Formula fiction is often stereotypically associated with early pulp magazine markets, though some works published in that medium, such as "The Cold Equations", subvert the supposed expectations of the common narrative formula of that time.

==Distinct from genre conventions==
The formula is limited to structure of the plot itself. It does not include conventional, stereotypical elements of the genre used for the story background.
Genres like high fantasy, westerns, and space opera (an adventure story in a science fiction setting) often have specific settings, such as a pseudo-Medieval European setting, the Old West, or outer space.

For any given genre, certain assumed background information covers the nature and purpose of predictable elements of the story, such as the appearance of dragons and wizards in high fantasy, warp drives and rayguns in science fiction, or shootouts at high noon in Westerns.

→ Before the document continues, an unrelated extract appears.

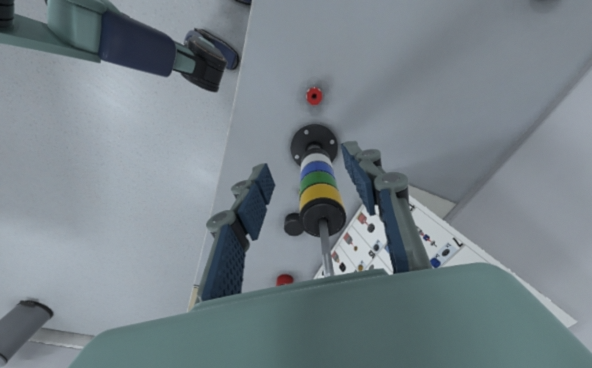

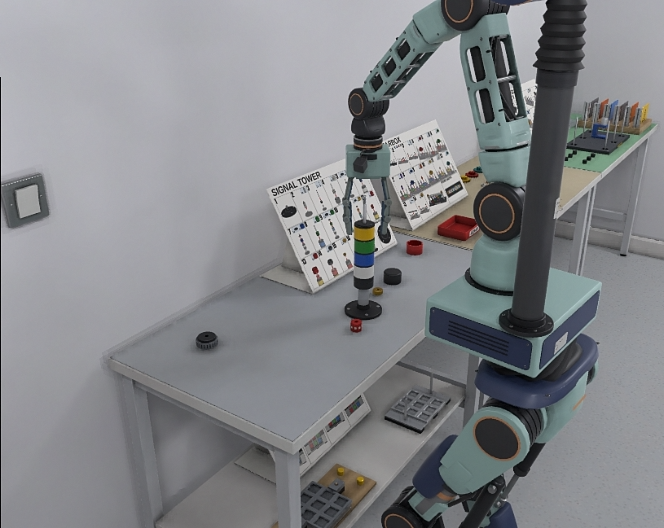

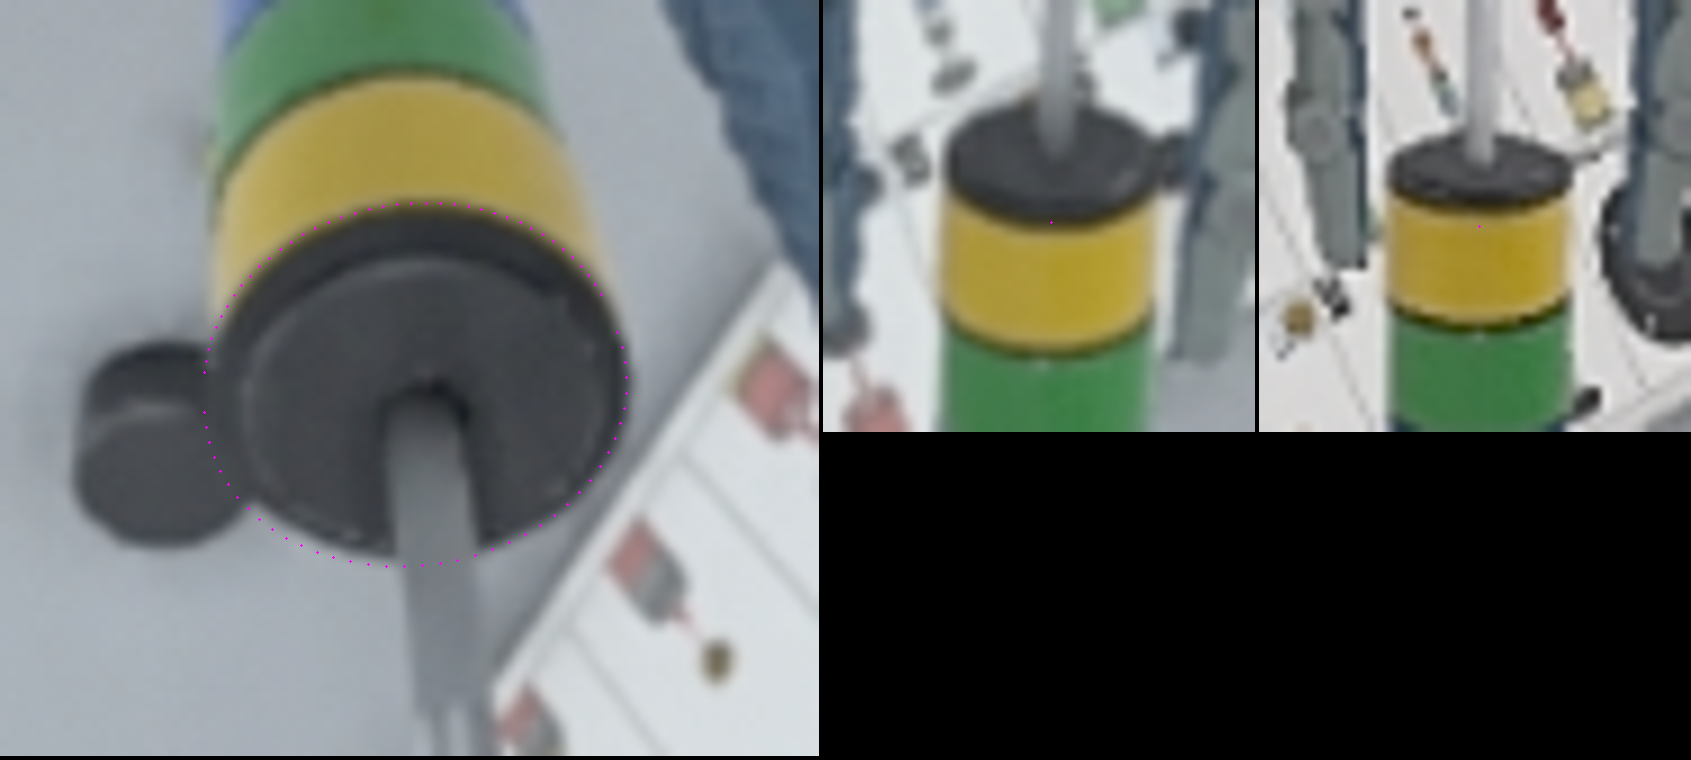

These are taken as conventional in the genre and do not need to be explained anew to the reader, they may be included implicitly as part of the genre's formula, but they do not constitute the plot structure that makes a story formulaic.

Note however that stereotypical elements can also easily be treated subversively, to contradict some of the expectations inherent in the genre's formula.

==Distinct from pastiche fiction==
Formula fiction should not be confused with pastiche: Fiction mimicking another work or author's style.
Comedy as a whole – including parody, satire, and subgenres such as romantic comedy – often relies on either formulaic elements, or mocking contradiction of such elements.

Though pastiche may naturally include formulaic elements, the same holds true of parody and satire. All may well include formulaic elements such as common stereotypes or caricatures, or which may use formulaic elements in order to mock them or point out their supposedly cliché or unrealistic natures.